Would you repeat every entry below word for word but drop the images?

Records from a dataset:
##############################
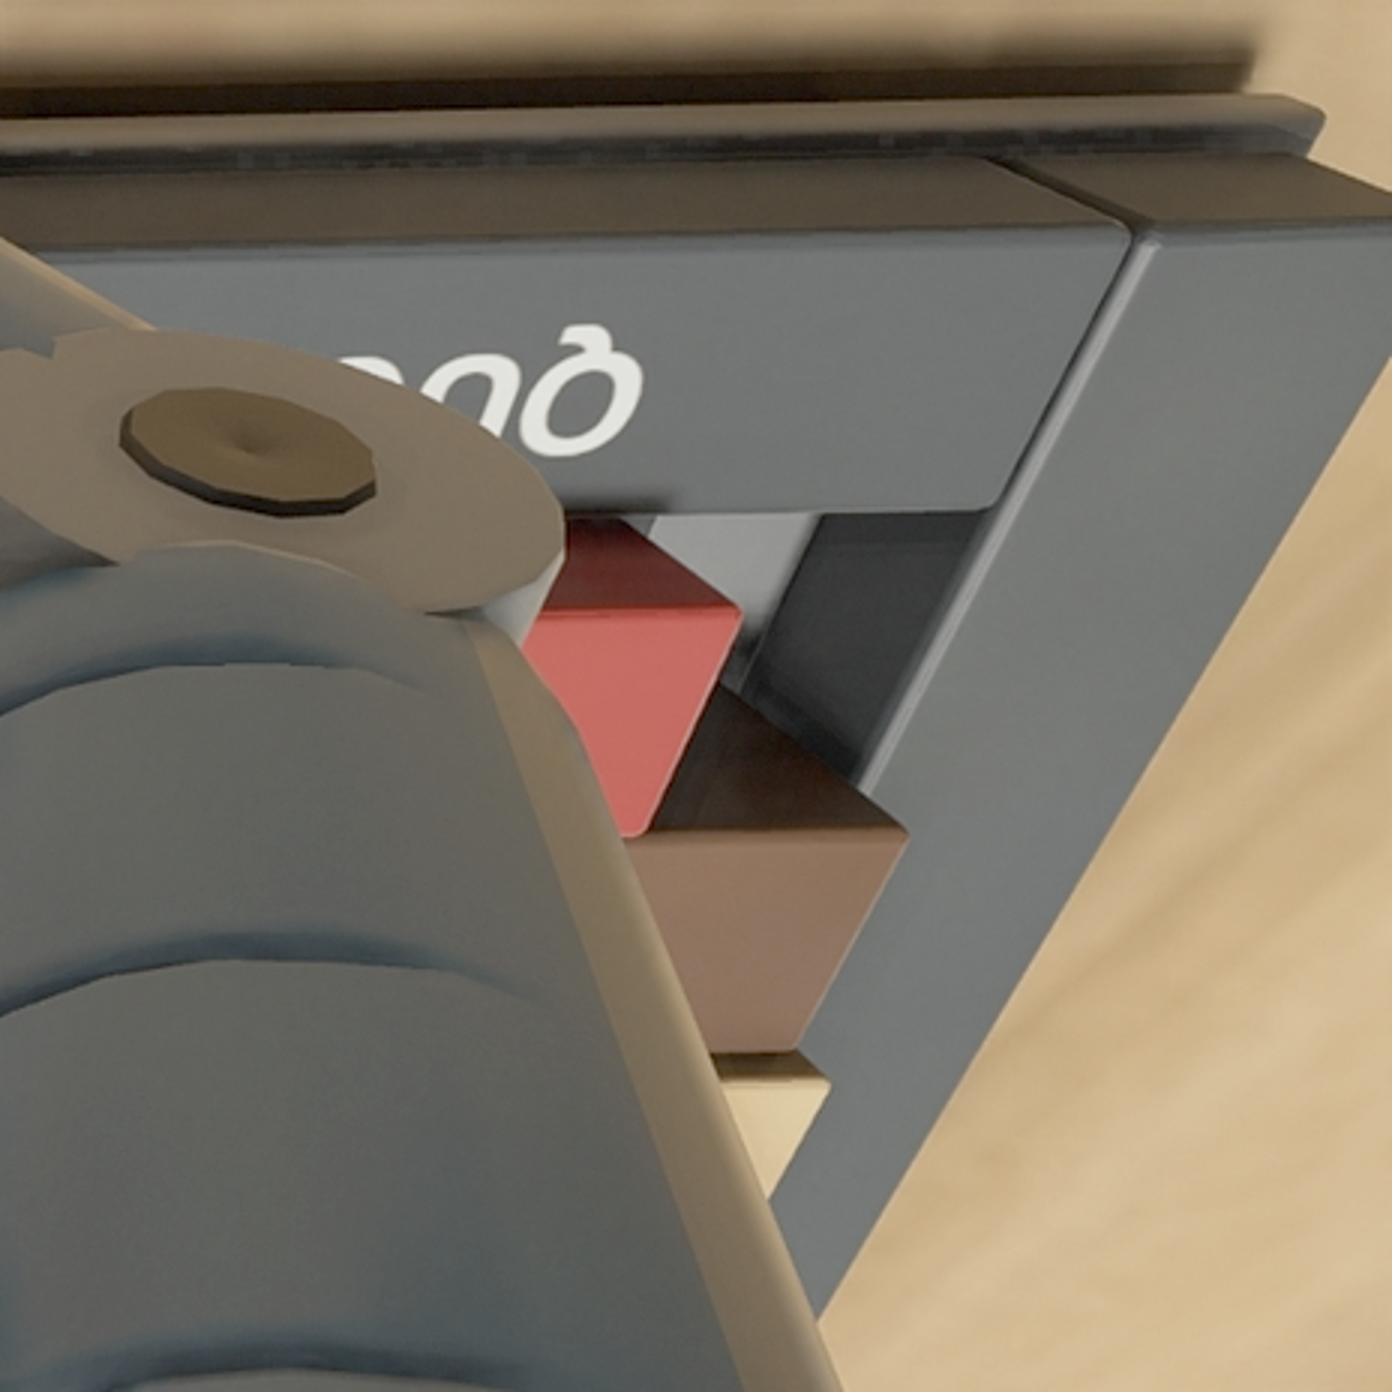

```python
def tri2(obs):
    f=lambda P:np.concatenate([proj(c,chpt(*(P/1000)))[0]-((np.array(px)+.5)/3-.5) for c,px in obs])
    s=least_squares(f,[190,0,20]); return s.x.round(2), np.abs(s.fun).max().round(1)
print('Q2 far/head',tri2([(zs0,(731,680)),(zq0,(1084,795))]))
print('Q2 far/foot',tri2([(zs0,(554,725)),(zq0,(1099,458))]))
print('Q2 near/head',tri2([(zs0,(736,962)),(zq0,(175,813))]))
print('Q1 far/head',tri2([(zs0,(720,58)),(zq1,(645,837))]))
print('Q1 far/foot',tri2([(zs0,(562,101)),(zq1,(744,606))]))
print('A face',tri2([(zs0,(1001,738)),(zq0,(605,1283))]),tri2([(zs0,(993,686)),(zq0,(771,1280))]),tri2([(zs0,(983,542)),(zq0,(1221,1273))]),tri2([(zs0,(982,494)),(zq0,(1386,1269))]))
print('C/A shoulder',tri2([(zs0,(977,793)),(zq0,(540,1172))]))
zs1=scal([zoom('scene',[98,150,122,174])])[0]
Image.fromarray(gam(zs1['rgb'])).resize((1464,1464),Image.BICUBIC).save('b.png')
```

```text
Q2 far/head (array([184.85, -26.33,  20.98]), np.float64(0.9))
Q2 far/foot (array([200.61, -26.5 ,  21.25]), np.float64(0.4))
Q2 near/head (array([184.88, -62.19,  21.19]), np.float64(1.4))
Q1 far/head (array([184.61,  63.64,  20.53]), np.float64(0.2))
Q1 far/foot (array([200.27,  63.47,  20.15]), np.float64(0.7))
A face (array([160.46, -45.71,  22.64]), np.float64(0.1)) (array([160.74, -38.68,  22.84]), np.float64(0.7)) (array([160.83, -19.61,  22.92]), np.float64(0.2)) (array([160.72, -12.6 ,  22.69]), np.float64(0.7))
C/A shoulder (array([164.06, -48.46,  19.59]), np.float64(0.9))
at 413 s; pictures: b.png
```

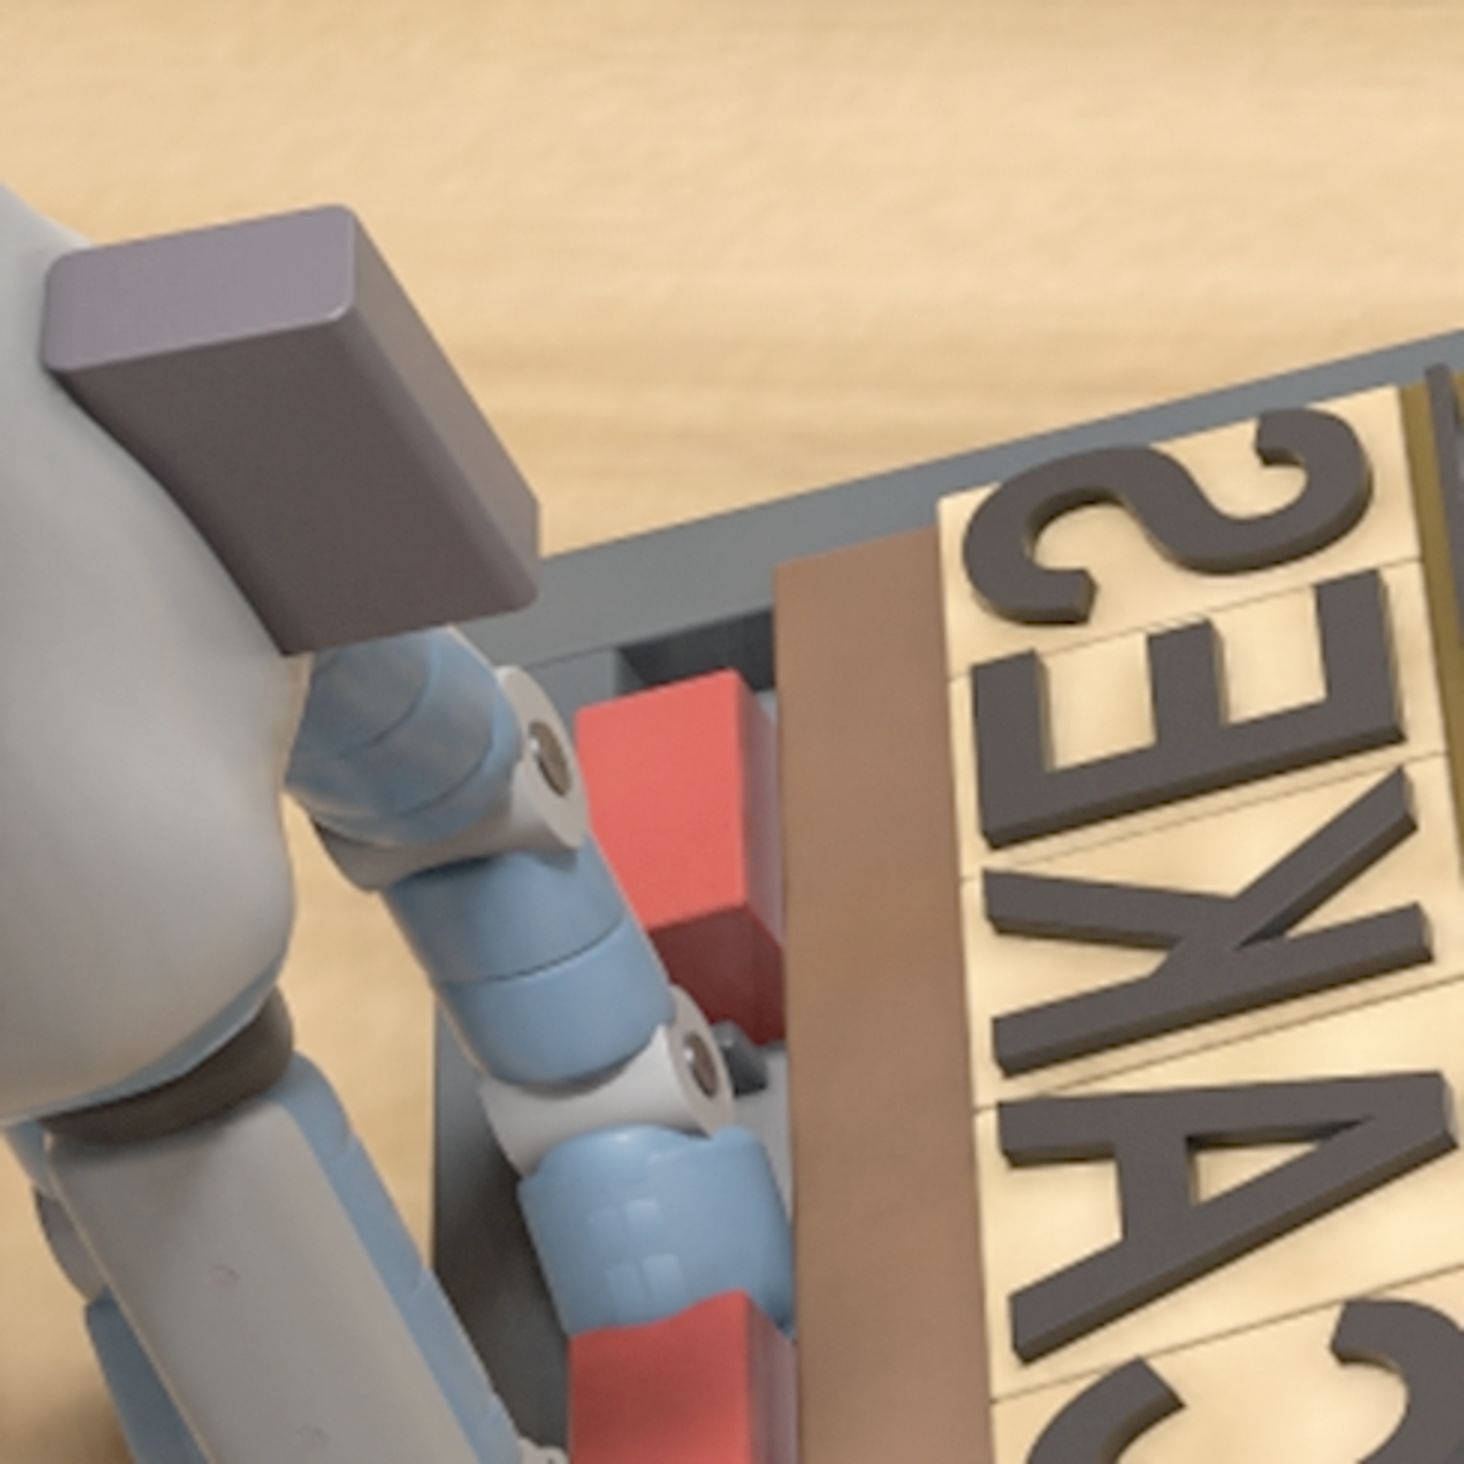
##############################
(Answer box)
```python
def tri2(obs):
    f=lambda P:np.concatenate([proj(c,chpt(*(P/1000)))[0]-((np.array(px)+.5)/3-.5) for c,px in obs])
    s=least_squares(f,[190,0,20]); return s.x.round(2), np.abs(s.fun).max().round(1)
print('Q2 far/head',tri2([(zs0,(731,680)),(zq0,(1084,795))]))
print('Q2 far/foot',tri2([(zs0,(554,725)),(zq0,(1099,458))]))
print('Q2 near/head',tri2([(zs0,(736,962)),(zq0,(175,813))]))
print('Q1 far/head',tri2([(zs0,(720,58)),(zq1,(645,837))]))
print('Q1 far/foot',tri2([(zs0,(562,101)),(zq1,(744,606))]))
print('A face',tri2([(zs0,(1001,738)),(zq0,(605,1283))]),tri2([(zs0,(993,686)),(zq0,(771,1280))]),tri2([(zs0,(983,542)),(zq0,(1221,1273))]),tri2([(zs0,(982,494)),(zq0,(1386,1269))]))
print('C/A shoulder',tri2([(zs0,(977,793)),(zq0,(540,1172))]))
zs1=scal([zoom('scene',[98,150,122,174])])[0]
Image.fromarray(gam(zs1['rgb'])).resize((1464,1464),Image.BICUBIC).save('b.png')
```

```text
Q2 far/head (array([184.85, -26.33,  20.98]), np.float64(0.9))
Q2 far/foot (array([200.61, -26.5 ,  21.25]), np.float64(0.4))
Q2 near/head (array([184.88, -62.19,  21.19]), np.float64(1.4))
Q1 far/head (array([184.61,  63.64,  20.53]), np.float64(0.2))
Q1 far/foot (array([200.27,  63.47,  20.15]), np.float64(0.7))
A face (array([160.46, -45.71,  22.64]), np.float64(0.1)) (array([160.74, -38.68,  22.84]), np.float64(0.7)) (array([160.83, -19.61,  22.92]), np.float64(0.2)) (array([160.72, -12.6 ,  22.69]), np.float64(0.7))
C/A shoulder (array([164.06, -48.46,  19.59]), np.float64(0.9))
at 413 s; pictures: b.png
```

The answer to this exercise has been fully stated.